いつもは簡単にすぐ火がつくのですが、その日はなかなか火がつかず。なんでだろうと思い、オンボロコンロを覗き込むように顔を近づけてしまったんです。

厨房でのポケモンGOは禁止です

顔を近づけた次の瞬間、待ってましたと言わんばかりに火が「ボッ!」とつきました。反射的に顔を遠ざけたのですが、時すでに遅く。前髪が吹きあがる炎の餌食となり、チリチリになってしまいました。鼻先もちょっといかれたかもしれません。

そのとき私は前髪がぱっつんだったので、さらに短くなり従業員の仲間達に笑われてしまいました。燃えたところを触ればパラパラと髪が落ちていき、それを見るとさらに悲しくなり、恥ずかしくもなり。その日は仕事に集中できないぐらいでした。

顔を近づけた私が悪いんですが、段々とこの憎たらしいコンロが全部悪いような気がしてきました。悪意があるとしか思えません。わざわざ顔を近づけたときにあんな豪快に吹き上がるのは卑怯です。私はこの一件で、店長やオーナーにこのコンロの危険性を直訴しました。

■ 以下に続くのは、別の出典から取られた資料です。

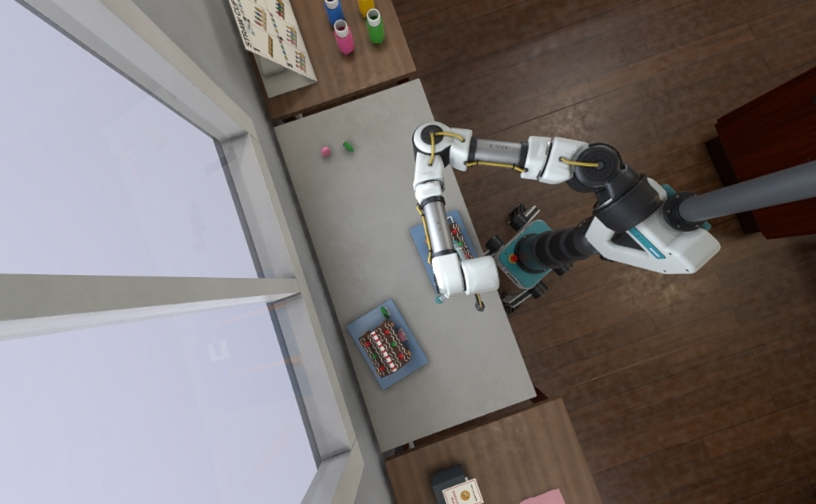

直訴の方法ですが、「このコンロの下には火属性のポケモンがいて、おそらく今回の私の前髪を焼き払い、鼻先を焦がした当事者は炎の大きさから鑑みるに最強リザードンです」という方法は取ってません。

→同じ「チリチリ」でも、縮毛矯正やパーマで「チリチリ」にならないための記事はこちら

私が引導を渡しました張本人です

上記の方法は冗談ですが、ちゃんと危険性は訴えました。すると意外や意外。コンロを新調しようという話になったのです。「大事な従業員を命の危険に晒し続けるわけにはいかない」と、若干大げさなお言葉を閉店後のミーティングで頂戴したのです。ありがとう店長。前髪と鼻先を犠牲にした甲斐がありました。

この世に生まれてきた役目をぼちぼち終えるであろうこのオンボロコンロは、今までに色々な物を焼いて、煮て、蒸して、温めてきました。肉、魚、野菜。水を沸騰させたり、お酒や油に火を移したり。お店にとってはなくてはならない大事なコンロです。

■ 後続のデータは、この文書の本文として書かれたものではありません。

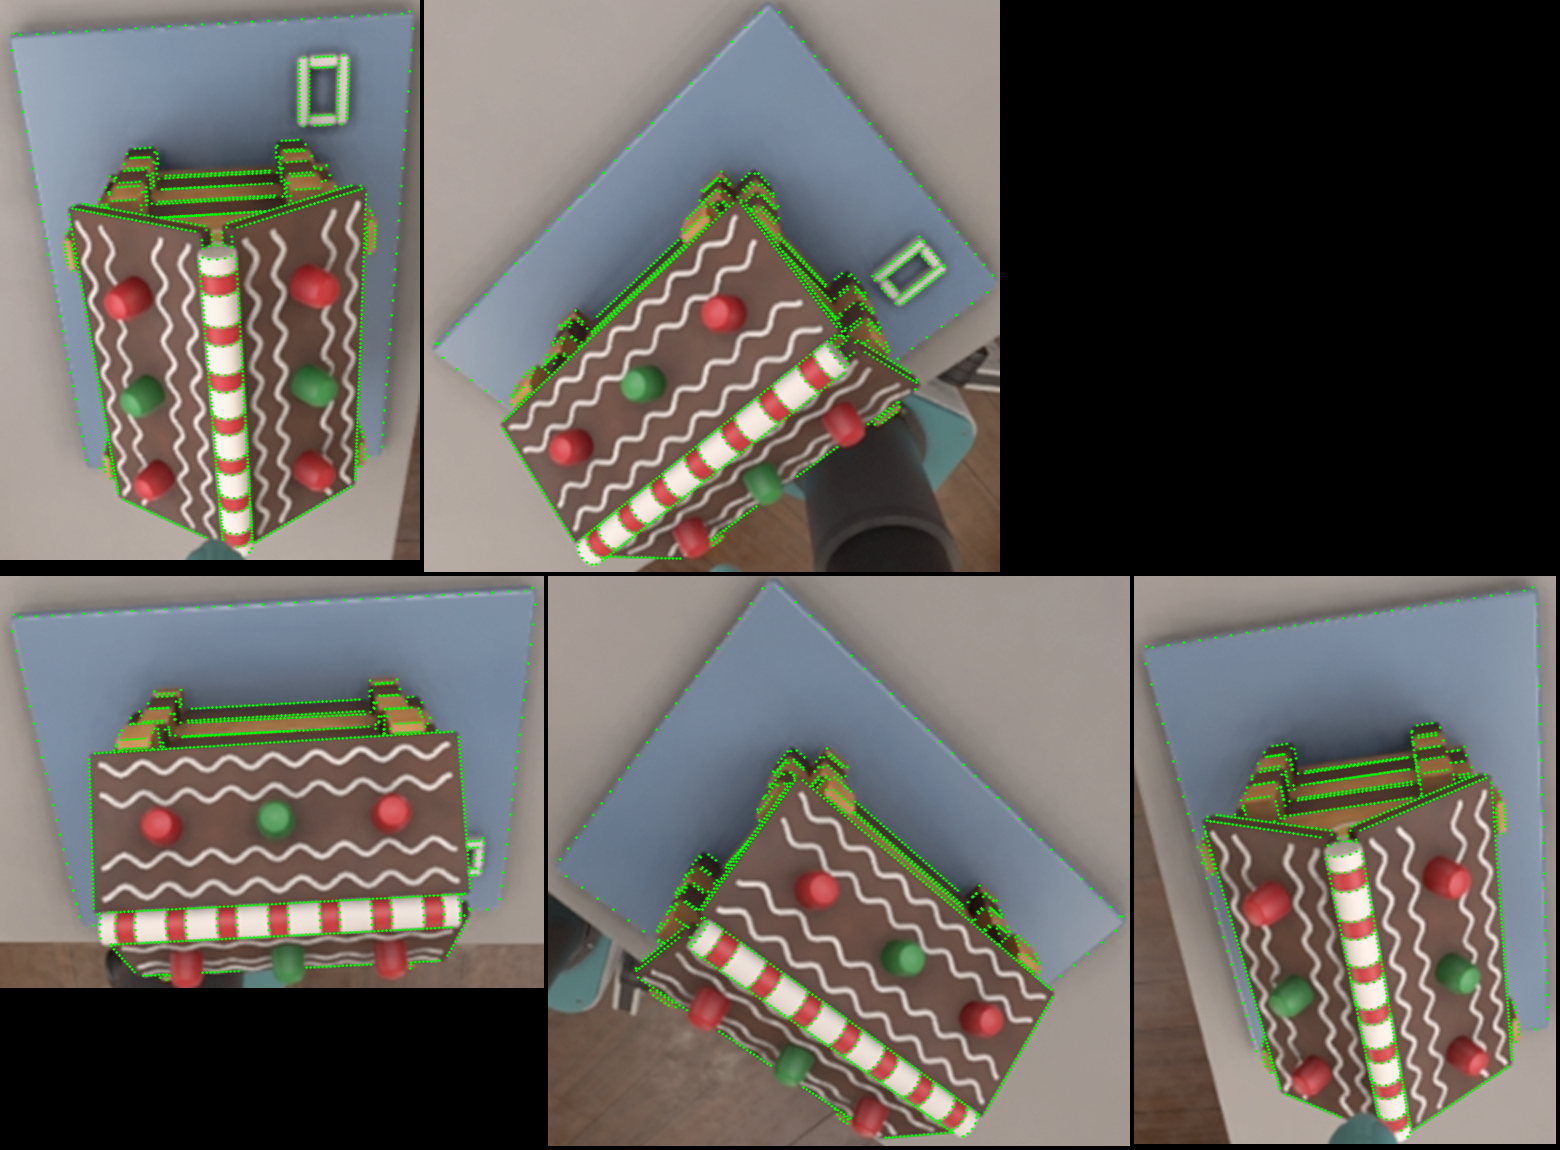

ですが、彼の華麗で偉大な功績に最後の最後、真っ黒な汚点をつけることになってしまったのです。私を怒らしたらどうなるのかということを知り、彼はとても後悔していることでしょう。このことを後世に伝えて引退していただければと思います。私からは「長い間ご苦労様でした」この言葉を最後のはなむけとします。鼻先はきれいに治りました。フシギ鼻ダネダネ。